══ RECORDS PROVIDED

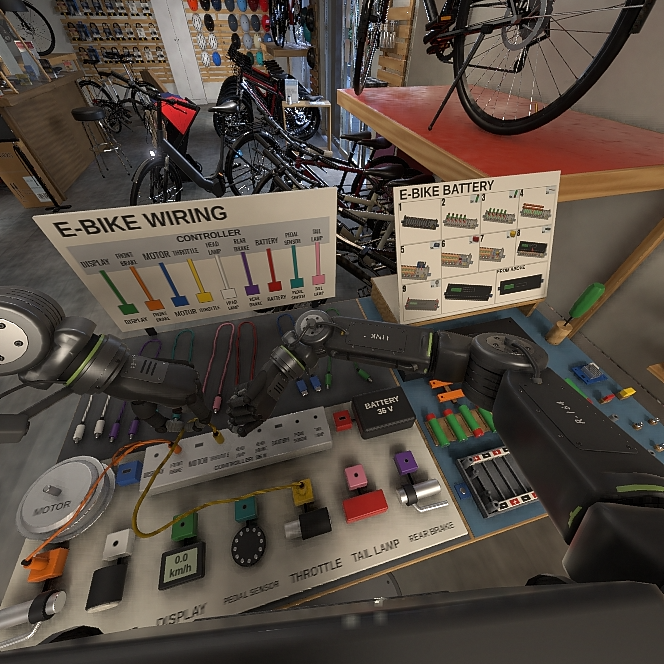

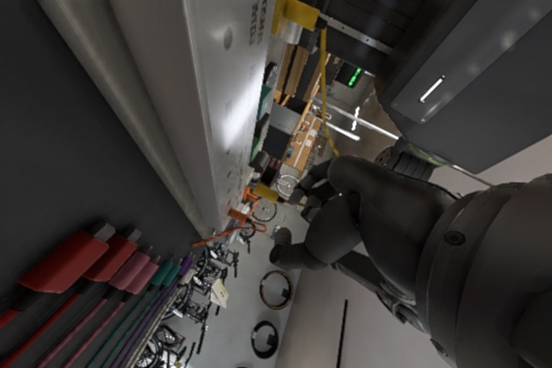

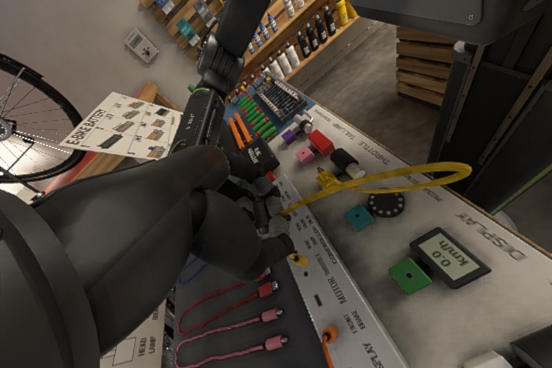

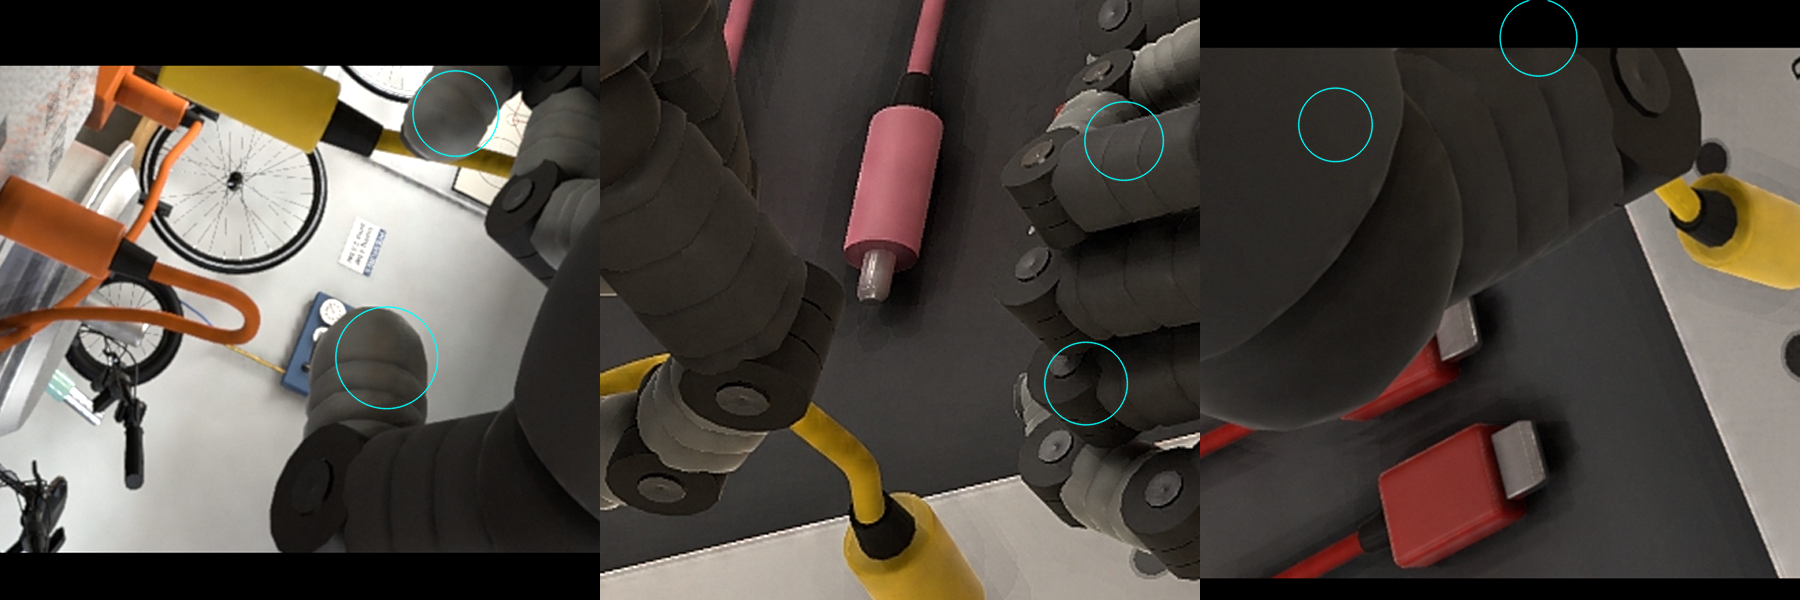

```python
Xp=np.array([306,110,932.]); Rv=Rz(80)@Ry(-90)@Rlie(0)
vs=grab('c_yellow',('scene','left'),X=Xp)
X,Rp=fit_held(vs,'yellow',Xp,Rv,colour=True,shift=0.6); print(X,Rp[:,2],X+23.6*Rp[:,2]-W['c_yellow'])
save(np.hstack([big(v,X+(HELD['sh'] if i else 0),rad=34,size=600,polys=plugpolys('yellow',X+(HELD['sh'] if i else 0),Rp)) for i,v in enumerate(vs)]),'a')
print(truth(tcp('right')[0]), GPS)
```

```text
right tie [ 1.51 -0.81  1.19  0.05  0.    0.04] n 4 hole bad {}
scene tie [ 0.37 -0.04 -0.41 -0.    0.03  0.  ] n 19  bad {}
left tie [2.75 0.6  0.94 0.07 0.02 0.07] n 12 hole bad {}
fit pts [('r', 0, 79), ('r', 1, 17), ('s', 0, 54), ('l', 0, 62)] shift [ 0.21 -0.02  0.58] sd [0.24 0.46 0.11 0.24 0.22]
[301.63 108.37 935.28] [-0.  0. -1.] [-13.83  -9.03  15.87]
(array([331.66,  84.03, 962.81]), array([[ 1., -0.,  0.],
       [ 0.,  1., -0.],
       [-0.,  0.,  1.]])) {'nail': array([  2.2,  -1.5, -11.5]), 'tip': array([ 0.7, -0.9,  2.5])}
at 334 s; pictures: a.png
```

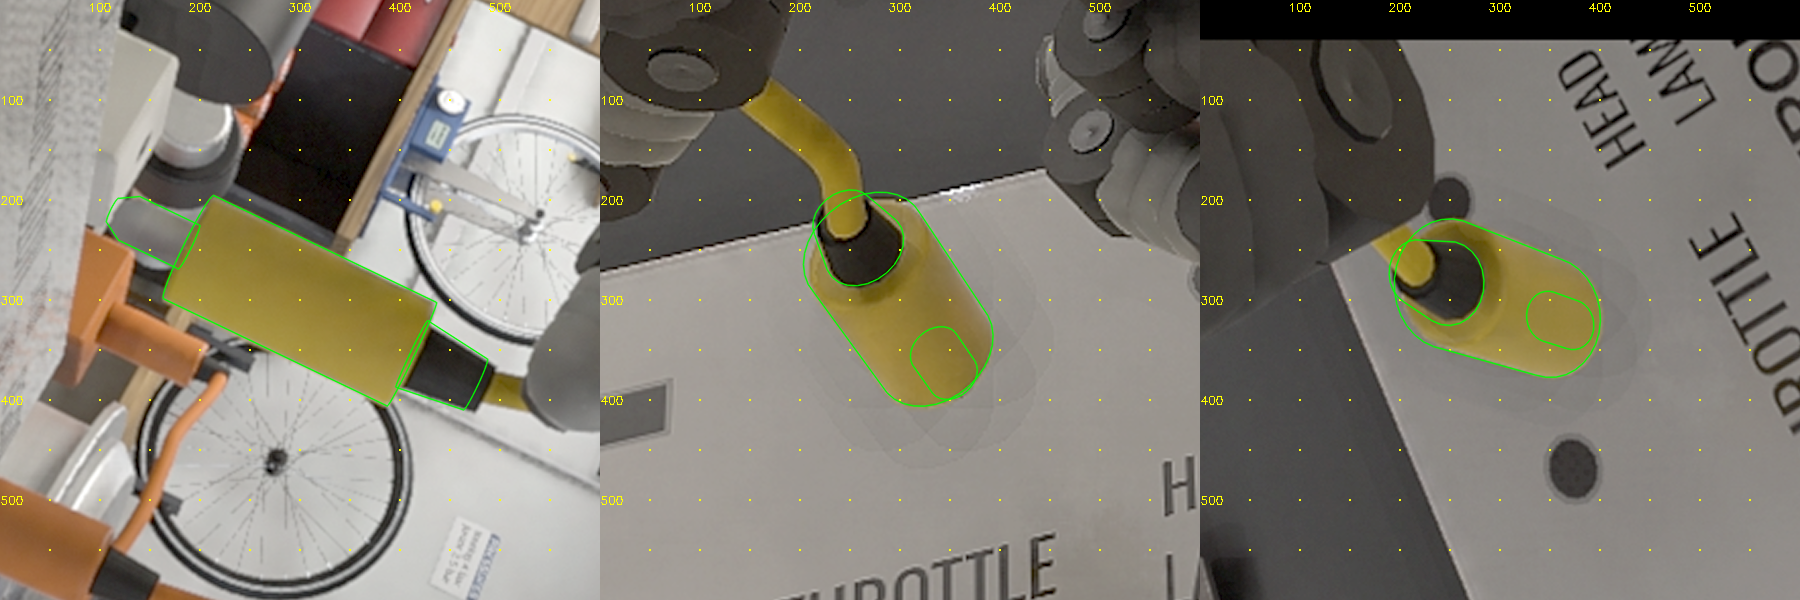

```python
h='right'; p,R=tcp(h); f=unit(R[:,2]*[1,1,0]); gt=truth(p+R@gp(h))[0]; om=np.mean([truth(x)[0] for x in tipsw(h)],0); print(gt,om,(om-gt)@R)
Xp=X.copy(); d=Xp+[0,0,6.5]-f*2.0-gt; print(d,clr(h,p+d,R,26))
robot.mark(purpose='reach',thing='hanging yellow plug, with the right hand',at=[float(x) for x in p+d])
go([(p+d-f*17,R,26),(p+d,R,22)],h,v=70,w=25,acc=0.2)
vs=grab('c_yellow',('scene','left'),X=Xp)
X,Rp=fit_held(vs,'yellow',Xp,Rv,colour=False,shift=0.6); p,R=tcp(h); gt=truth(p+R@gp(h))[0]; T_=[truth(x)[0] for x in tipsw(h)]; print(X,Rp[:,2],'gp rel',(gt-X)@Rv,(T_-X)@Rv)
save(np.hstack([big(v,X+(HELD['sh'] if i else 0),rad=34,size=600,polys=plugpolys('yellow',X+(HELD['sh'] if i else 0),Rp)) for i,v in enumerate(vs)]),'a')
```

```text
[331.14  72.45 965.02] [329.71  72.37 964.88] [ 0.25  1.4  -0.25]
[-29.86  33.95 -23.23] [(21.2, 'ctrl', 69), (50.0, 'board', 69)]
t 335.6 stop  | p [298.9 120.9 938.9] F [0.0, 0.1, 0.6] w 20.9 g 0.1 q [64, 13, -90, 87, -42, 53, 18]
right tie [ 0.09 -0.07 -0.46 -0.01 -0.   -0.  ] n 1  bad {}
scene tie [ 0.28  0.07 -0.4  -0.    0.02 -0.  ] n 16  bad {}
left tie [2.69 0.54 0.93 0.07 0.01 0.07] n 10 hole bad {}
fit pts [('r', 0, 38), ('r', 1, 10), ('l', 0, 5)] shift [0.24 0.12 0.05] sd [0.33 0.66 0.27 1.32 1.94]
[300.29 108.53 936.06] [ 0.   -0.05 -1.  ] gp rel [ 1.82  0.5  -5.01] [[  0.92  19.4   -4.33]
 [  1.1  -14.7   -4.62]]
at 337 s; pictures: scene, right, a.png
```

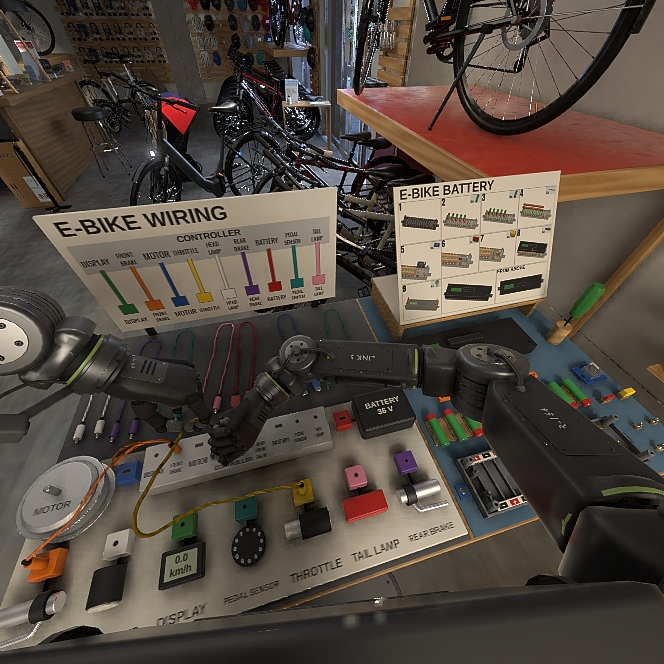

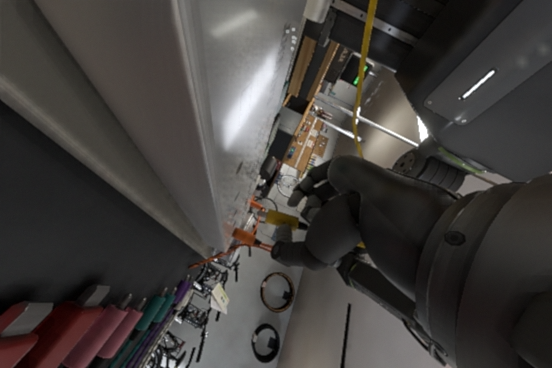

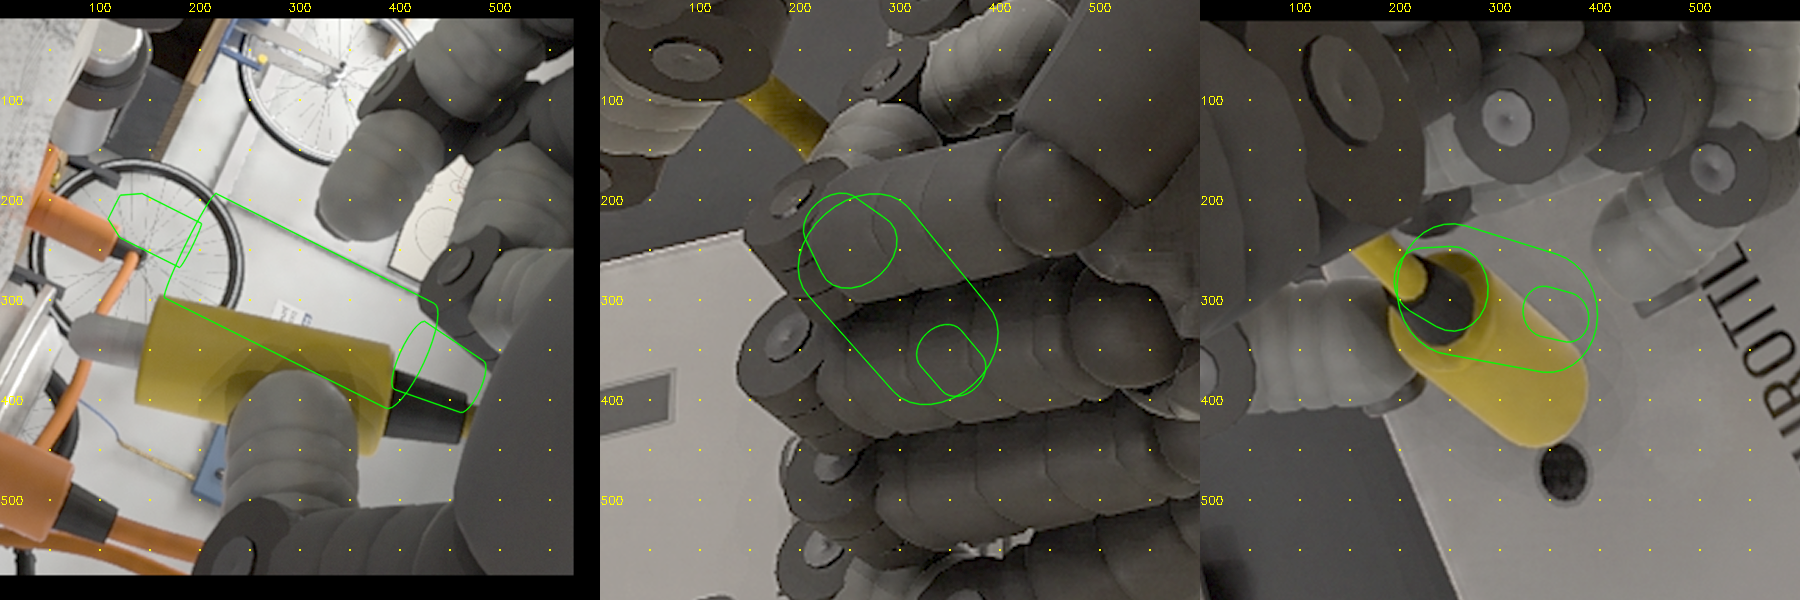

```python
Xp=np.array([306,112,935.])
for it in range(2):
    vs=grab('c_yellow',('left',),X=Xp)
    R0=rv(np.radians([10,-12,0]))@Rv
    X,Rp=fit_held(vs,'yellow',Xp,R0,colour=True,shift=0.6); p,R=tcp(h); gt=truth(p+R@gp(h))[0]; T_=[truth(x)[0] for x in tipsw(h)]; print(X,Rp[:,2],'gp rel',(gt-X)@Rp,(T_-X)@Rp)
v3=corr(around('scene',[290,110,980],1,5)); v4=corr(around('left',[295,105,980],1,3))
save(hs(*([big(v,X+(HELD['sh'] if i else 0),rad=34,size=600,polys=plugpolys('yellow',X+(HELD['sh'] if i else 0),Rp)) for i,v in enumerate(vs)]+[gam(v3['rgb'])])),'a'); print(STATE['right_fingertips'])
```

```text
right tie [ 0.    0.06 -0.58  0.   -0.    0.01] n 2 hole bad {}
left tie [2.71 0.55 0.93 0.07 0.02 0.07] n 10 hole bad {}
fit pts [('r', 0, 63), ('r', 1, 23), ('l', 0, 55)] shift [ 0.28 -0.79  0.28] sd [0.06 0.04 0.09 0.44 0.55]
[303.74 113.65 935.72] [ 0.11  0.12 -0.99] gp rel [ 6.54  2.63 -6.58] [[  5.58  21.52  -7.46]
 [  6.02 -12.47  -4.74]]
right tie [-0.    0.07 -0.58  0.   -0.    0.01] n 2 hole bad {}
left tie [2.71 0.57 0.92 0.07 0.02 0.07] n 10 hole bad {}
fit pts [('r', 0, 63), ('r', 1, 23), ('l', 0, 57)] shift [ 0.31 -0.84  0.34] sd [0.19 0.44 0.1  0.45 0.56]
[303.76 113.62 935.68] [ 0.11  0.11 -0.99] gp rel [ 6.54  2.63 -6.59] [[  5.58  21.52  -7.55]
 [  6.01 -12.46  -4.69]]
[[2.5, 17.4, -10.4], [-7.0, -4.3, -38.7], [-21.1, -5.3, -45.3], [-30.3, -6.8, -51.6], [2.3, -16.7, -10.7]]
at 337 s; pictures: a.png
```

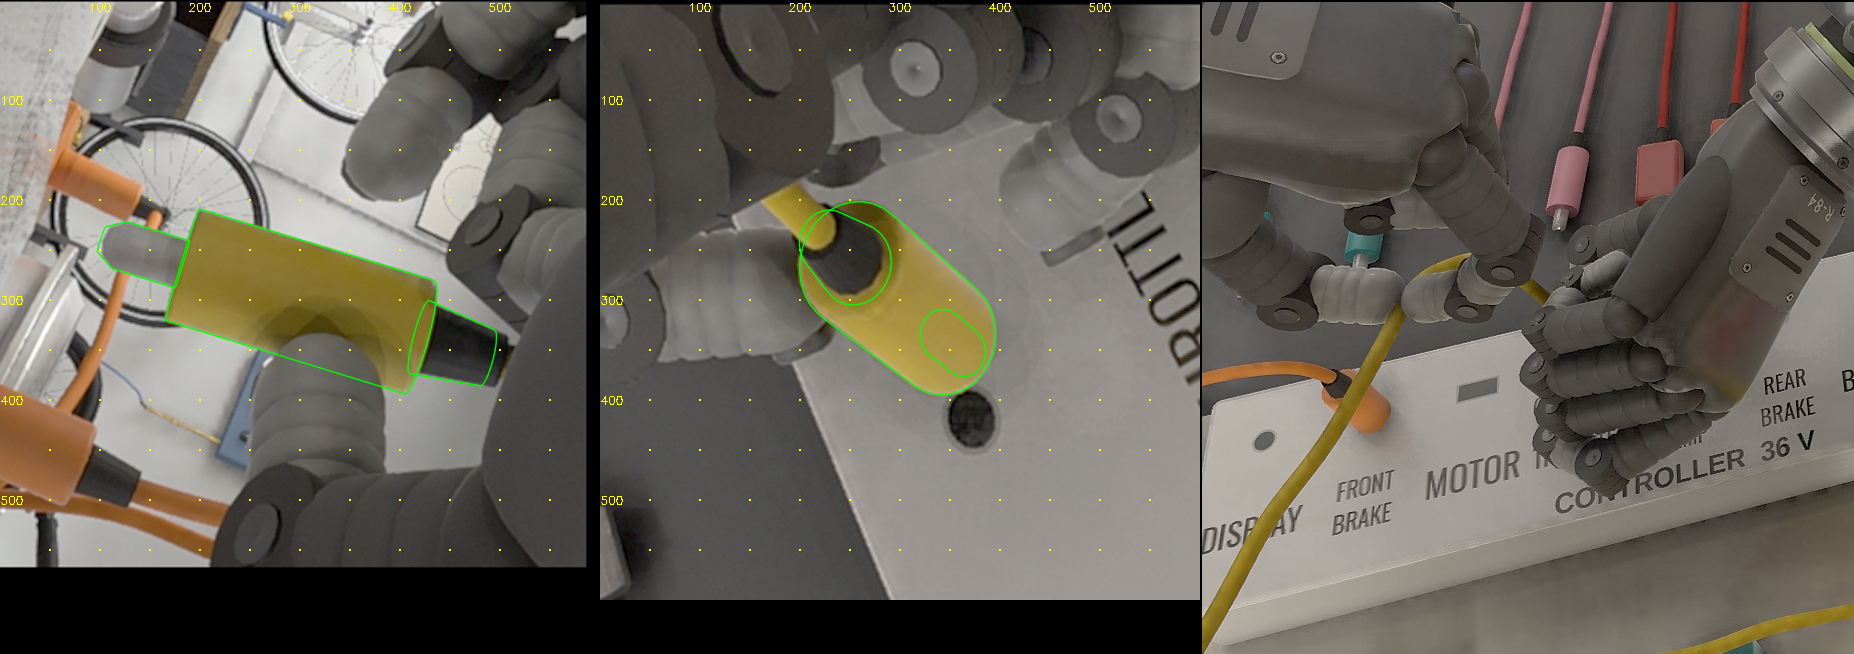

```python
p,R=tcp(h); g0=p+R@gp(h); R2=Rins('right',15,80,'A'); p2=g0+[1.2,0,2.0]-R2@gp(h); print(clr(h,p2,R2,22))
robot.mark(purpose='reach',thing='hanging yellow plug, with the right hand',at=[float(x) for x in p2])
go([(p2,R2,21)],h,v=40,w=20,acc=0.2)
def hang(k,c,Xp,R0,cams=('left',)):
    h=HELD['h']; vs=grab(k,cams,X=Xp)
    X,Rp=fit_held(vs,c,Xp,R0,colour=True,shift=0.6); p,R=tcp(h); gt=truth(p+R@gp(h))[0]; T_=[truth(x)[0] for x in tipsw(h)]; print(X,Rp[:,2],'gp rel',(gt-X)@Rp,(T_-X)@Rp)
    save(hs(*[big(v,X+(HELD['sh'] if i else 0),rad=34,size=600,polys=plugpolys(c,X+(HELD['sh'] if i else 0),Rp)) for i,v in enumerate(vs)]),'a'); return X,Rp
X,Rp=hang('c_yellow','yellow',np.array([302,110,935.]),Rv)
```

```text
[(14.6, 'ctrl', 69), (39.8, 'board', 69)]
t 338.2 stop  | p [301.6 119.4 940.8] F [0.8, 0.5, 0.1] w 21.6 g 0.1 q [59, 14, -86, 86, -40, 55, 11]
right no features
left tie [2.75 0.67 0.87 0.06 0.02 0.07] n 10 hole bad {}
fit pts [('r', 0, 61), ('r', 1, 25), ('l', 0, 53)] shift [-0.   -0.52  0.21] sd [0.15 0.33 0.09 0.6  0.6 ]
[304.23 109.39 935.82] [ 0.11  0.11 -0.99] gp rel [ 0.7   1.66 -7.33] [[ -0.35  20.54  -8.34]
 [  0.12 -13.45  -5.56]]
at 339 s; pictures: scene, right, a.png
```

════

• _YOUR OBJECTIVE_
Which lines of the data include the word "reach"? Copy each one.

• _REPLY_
robot.mark(purpose='reach',thing='hanging yellow plug, with the right hand',at=[float(x) for x in p+d])
robot.mark(purpose='reach',thing='hanging yellow plug, with the right hand',at=[float(x) for x in p2])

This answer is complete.